How is this problem diagnosed?

Prenatal diagnosis: Anomalous pulmonary venous return can be diagnosed before birth by a fetal echocardiogram or heart ultrasound as early as 18 weeks into the pregnancy. This test is done when there is a family history of congenital heart disease or when a question is raised during a routine prenatal ultrasound. Symptoms: In most cases symptoms of congestive heart failure and/or cyanosis alerts parents or health care providers that the child may have a heart problem. These symptoms are most often noted during the first days or weeks of life. Cyanosis refers to a bluish color of the baby’s lips and nailbeds and occurs when blood oxygen levels are low.

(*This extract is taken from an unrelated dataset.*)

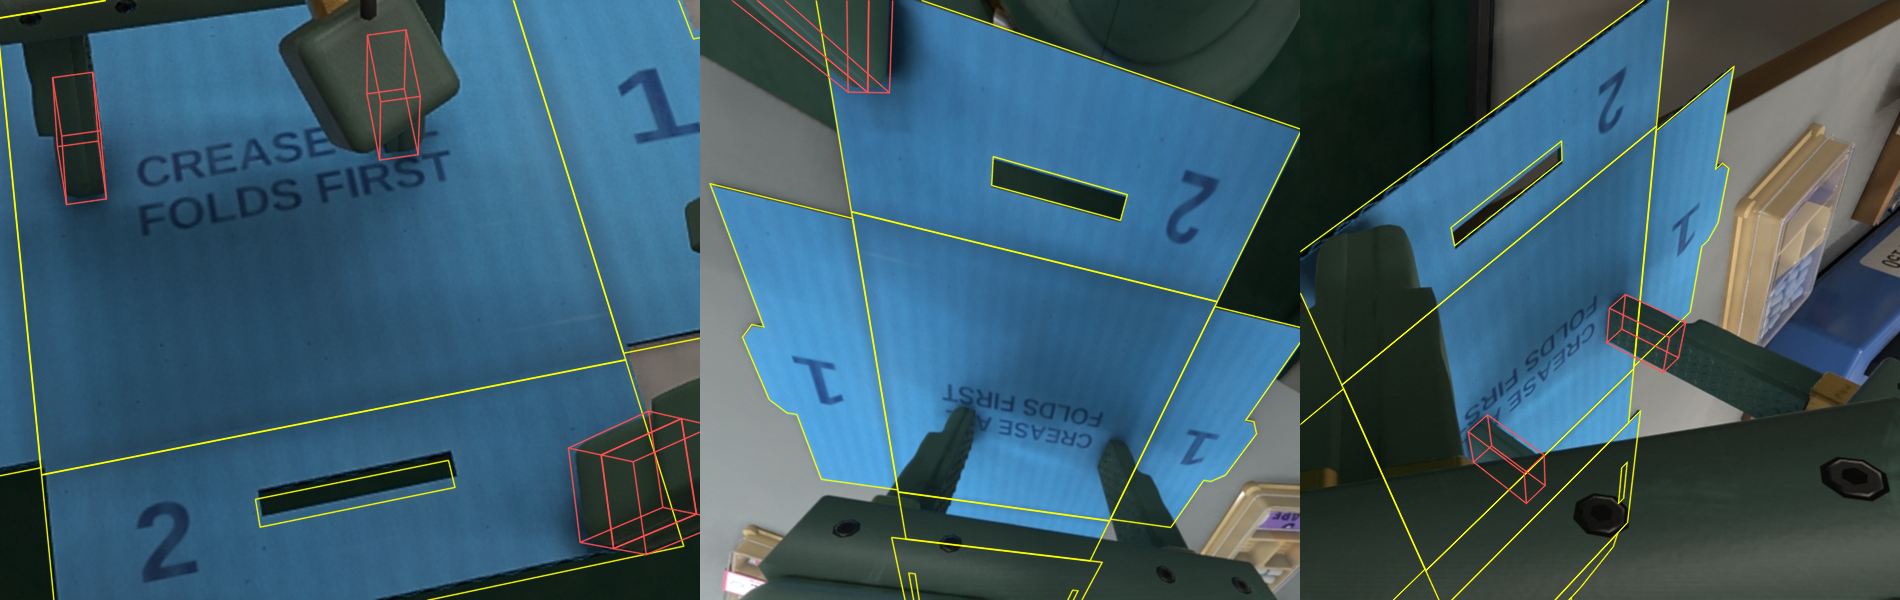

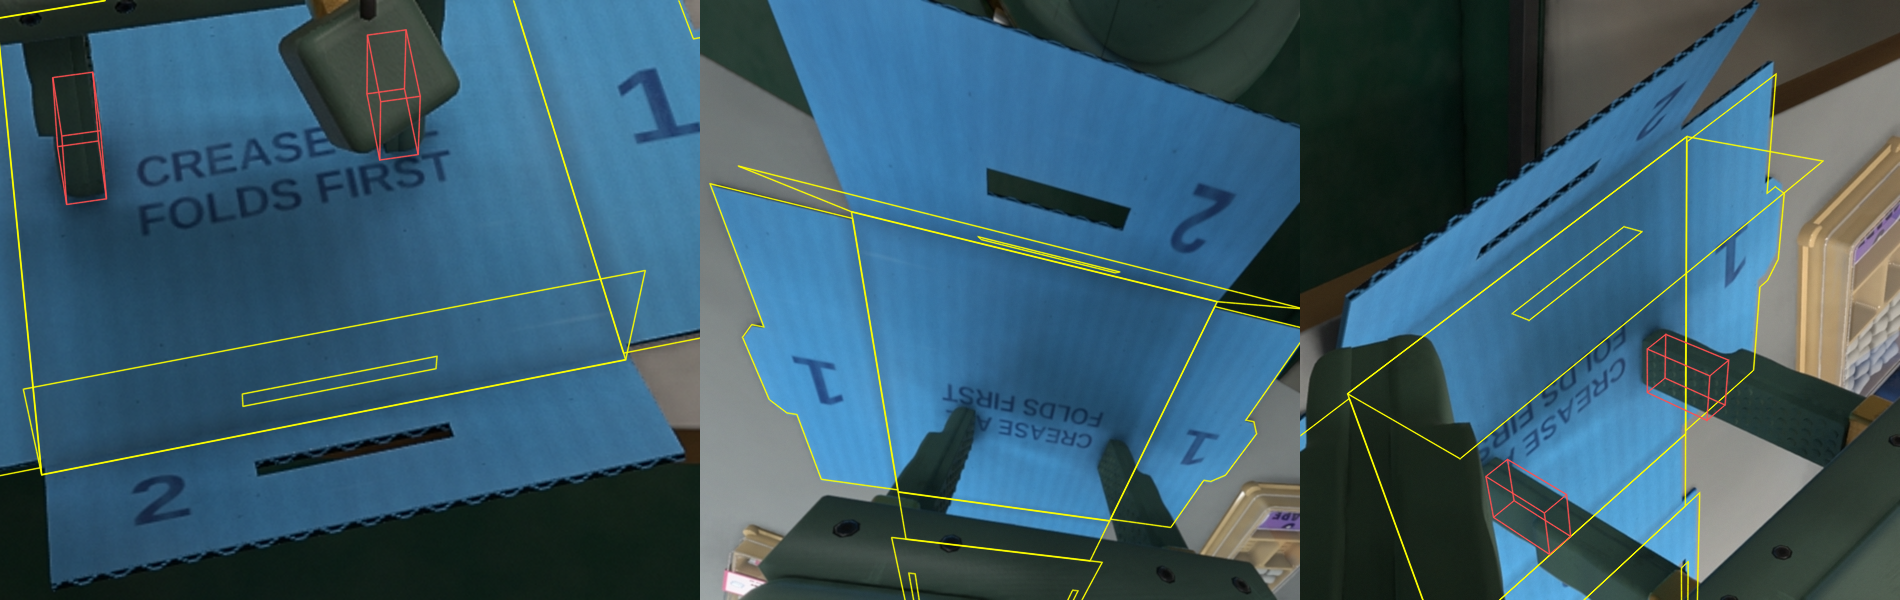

Symptoms of congestive heart failure in infants include rapid breathing, clammy sweating, poor feeding, and poor growth. Physical findings: Most babies with anomalous pulmonary venous return are born at term and are a normal weight and length (since before birth the baby’s oxygen comes from the mother). After birth, the baby’s lips and fingernails may look blue. A heart murmur is almost always heard. If congestive heart failure is present, the heart rate and breathing rate will be increased. Medical tests: The suspected diagnosis is confirmed by an echocardiogram. Sometimes, a heart catheterization is needed to determine the extent of the problem and/or to help the doctors plan the surgery. An oxygen saturation test is used to measure the blood oxygen levels. Other tests include an electrocardiogram and chest x-ray.

How is the problem treated?

TAPVR is a serious heart defect and left untreated, most children would not survive the first year of life. Treatment consists of a heart operation to re-route all of the pulmonary venous return to the left atrium. The ASD is also closed with a patch. The timing of surgery depends, in part, on whether or not obstruction is present. If it is, surgery is done on an urgent basis, otherwise, surgery is usually done early, within the first six months of life. Indications for surgical repair of PAPVR include excessive blood flow to the lungs as evidenced by symptoms and/or the results of heart tests done. What are the long-term health issues for these children? Long-term results are excellent for most children after following repair of APVR. Possible complications after surgery include obstruction at the site of the repair, development of pulmonary artery hypertension, and later (during adulthood), abnormal heart rhythms such as atrial flutter and sick sinus syndrome. SBE prophylaxis: An increased risk for subacute bacterial endocarditis (SBE) following repair of APVR may be present. This is an infection of the heart caused by bacteria in the blood stream. Children with heart defects are more prone to this problem because of the altered flow of blood through the heart. It can occur after dental work or medical procedures on the GI or respiratory tract because these procedures almost always result in some bacteria entering the blood. SBE can usually be prevented by taking an antibiotic before these procedures. If the surgery result is good, SBE may not be needed. Exercise guidelines: An individual exercise program is best planned with the doctor so that all factors can be included. In general, children with APVR (without other heart problems) do not have any exercise restrictions.